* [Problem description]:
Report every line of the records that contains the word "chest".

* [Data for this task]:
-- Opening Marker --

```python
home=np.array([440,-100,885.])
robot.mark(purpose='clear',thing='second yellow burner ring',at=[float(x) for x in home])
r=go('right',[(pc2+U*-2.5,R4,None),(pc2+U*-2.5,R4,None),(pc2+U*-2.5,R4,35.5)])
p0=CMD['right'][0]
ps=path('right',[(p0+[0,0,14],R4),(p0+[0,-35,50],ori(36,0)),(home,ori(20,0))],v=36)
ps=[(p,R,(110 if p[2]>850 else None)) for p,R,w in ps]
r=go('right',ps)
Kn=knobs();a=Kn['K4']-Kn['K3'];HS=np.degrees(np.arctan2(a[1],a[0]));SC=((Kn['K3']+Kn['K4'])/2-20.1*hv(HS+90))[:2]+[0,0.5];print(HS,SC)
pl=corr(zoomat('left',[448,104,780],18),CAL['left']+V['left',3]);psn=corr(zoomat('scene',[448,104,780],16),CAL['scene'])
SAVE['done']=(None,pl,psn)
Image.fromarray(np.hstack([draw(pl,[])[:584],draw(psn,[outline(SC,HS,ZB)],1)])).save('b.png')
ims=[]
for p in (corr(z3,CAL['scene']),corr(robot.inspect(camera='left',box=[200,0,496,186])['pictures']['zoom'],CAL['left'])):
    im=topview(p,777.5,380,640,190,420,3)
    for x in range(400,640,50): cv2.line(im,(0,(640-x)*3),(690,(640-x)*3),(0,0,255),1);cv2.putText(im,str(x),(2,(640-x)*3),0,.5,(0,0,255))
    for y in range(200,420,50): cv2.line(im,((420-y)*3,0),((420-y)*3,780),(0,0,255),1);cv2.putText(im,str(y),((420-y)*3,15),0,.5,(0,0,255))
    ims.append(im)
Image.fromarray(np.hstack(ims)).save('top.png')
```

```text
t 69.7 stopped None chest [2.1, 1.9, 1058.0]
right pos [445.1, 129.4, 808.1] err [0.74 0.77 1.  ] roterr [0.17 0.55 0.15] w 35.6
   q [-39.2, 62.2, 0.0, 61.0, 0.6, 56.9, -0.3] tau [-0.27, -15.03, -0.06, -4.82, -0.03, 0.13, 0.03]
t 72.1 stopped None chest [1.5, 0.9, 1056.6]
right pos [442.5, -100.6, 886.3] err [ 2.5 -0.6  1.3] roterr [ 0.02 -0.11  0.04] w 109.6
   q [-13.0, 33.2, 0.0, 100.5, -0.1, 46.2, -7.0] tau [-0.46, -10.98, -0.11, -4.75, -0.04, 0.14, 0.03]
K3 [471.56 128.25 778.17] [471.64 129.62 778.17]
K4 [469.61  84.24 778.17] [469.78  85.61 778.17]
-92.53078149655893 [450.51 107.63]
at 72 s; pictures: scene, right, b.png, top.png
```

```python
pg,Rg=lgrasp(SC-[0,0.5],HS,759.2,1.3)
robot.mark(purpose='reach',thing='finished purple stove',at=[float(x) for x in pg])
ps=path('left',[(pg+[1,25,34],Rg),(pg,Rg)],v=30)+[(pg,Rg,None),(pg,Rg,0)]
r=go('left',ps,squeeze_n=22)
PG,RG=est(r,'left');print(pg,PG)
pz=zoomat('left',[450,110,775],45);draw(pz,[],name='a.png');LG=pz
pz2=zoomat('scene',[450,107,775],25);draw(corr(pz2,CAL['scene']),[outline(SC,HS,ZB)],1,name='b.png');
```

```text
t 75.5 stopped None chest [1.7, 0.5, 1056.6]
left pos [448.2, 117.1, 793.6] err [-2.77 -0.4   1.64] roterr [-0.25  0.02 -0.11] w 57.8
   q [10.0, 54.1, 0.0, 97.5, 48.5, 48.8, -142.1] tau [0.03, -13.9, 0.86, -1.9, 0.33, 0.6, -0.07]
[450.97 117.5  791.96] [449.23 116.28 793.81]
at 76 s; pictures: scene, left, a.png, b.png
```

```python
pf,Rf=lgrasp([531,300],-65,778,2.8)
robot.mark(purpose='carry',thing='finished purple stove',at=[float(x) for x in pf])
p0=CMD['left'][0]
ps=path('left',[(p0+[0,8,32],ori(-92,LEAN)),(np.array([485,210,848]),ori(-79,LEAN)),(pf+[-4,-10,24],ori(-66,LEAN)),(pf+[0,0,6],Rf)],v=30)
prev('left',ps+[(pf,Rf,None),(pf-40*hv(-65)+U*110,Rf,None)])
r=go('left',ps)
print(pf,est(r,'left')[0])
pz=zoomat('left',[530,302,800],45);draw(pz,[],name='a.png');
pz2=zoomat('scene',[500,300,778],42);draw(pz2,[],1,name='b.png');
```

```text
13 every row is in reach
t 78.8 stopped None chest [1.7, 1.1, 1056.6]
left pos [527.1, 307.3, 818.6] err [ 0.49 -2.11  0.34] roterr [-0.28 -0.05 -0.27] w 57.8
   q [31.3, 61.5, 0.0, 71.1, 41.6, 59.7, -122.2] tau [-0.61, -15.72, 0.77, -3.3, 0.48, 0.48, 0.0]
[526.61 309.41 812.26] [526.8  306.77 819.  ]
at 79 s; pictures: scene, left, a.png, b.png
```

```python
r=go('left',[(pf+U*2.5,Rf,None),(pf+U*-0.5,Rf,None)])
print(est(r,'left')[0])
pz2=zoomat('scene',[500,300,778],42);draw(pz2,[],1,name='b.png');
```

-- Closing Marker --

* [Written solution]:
t 69.7 stopped None chest [2.1, 1.9, 1058.0]
t 72.1 stopped None chest [1.5, 0.9, 1056.6]
t 75.5 stopped None chest [1.7, 0.5, 1056.6]
t 78.8 stopped None chest [1.7, 1.1, 1056.6]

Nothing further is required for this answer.